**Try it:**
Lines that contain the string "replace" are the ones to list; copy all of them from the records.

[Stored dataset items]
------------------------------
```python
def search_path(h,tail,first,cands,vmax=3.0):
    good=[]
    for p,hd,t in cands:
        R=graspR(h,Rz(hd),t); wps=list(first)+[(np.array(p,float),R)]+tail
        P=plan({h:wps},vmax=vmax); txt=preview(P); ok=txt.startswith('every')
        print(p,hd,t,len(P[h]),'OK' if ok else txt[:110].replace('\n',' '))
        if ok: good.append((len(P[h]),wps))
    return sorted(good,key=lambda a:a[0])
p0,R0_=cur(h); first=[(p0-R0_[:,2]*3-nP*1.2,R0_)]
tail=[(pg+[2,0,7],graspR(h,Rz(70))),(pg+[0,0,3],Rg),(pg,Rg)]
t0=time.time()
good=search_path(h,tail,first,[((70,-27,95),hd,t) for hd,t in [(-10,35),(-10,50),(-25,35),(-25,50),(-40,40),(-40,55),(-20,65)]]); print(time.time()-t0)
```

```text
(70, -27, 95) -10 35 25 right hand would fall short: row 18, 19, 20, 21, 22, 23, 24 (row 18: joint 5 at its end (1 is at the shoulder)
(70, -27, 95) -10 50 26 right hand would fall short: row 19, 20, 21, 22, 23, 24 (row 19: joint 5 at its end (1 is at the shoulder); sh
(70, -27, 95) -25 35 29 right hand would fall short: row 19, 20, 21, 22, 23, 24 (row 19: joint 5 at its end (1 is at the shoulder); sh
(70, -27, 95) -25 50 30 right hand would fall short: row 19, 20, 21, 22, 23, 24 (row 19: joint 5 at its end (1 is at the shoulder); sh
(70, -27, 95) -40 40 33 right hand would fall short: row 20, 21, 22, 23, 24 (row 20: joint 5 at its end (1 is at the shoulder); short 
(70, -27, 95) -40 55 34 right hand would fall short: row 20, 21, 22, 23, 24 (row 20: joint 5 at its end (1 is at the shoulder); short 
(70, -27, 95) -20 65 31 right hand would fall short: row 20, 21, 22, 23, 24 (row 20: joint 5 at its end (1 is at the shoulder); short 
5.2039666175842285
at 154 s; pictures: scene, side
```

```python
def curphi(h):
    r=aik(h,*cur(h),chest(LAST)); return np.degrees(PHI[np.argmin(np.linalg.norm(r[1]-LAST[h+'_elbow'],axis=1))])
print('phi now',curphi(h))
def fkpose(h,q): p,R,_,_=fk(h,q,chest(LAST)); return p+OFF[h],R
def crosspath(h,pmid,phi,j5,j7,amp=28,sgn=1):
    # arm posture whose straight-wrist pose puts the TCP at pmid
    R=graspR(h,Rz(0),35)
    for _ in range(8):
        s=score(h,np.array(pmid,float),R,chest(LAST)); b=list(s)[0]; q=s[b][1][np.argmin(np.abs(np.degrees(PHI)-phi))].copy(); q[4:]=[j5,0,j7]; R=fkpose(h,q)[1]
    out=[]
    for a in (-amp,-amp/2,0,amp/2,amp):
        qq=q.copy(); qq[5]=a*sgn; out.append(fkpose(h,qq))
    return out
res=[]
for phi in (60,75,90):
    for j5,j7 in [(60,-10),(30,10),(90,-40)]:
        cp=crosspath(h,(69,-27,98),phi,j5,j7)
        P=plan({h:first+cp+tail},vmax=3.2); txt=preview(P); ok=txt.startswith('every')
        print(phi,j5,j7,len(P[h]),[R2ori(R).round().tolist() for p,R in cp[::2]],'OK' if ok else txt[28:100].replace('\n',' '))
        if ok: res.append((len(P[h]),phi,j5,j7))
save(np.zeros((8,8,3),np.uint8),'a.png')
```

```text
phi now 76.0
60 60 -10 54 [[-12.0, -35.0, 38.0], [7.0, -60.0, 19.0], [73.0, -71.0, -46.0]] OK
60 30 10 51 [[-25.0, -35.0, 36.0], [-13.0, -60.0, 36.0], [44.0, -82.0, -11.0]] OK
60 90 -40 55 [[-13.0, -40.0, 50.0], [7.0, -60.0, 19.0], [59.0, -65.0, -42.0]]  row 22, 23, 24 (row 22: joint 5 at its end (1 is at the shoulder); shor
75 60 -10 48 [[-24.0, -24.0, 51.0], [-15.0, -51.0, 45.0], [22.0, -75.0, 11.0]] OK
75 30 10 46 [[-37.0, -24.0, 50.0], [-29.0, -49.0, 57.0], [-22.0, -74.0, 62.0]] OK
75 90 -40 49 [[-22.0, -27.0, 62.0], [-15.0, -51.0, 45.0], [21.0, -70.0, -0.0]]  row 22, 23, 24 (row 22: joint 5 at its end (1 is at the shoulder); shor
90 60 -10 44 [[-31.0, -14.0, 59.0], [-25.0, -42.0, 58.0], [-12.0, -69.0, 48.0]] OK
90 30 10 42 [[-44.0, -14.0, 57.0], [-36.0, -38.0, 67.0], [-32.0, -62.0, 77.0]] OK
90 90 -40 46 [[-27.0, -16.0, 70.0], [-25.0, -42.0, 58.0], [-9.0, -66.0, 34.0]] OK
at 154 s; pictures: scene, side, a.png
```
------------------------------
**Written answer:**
        print(p,hd,t,len(P[h]),'OK' if ok else txt[:110].replace('\n',' '))
        print(phi,j5,j7,len(P[h]),[R2ori(R).round().tolist() for p,R in cp[::2]],'OK' if ok else txt[28:100].replace('\n',' '))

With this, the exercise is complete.